The progression of a naive but talented waif who, through good people skills and sheer lucky breaks, becomes a star, is a time-honored one for Broadway musicals, but rarely has that scenario been more oddly put forth than in Taboo, a show by, about and starring Boy George (née George O’Dowd) — only he doesn’t play Boy George. Instead he plays Divine-like downtown muse Leigh Bowery, who, with his outré garb and makeup, made himself a kind of living art, and thus inspired George’s own star-making makeover. Taboo traces Boy George from penniless club-hopping wannabe to Culture-Club hitmaker to pathetic coke fiend to likeable survivor, and in so doing, tries to capture a brief, not terribly proud era in London youth culture.

On the strongly positive side, Boy George’s music here proves not only catchy but germane to the story (to George’s great credit, he wrote a full score, rather than simply opting to run a string of his hits together, a la Buddy or Mamma Mia!). As for the good cast, Euan Morton is a believable lead, Raul Esparza injects Cabaretish pizzazz into his role as a club veteran, and George himself is an acceptable, if pallid, recreation of Bowery.

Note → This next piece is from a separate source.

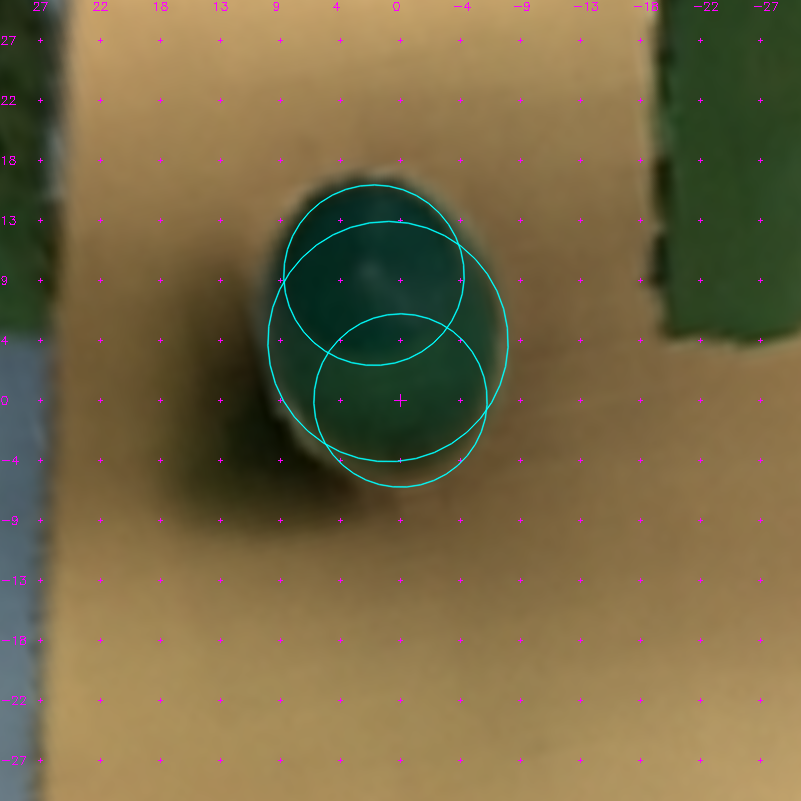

The trouble with Taboo is that the various storylines run parallel to each other without intersecting. The George story is too familiar to be surprising, the portrayal of Bowery makes him seem like a selfish whiner without any of the magic he must have spun to be so beloved, and the charismatic Esparza feels either overused for a minor character or underused because we want more of his presence. Most damagingly, we’re never given a strong enough reason to root for all these people. They want to be famous and fabulous and big within the club scene, which may have been enough for 1980s nightlife, but it’s not sufficient for a libretto. As a result, the evening feels like an odd pageant, often inspired but rarely great, and the ugly set design should be taboo, rather than in it.

*

Taboo ran November 13, 2003-February 8, 2004 at Broadway’s Plymouth Theater.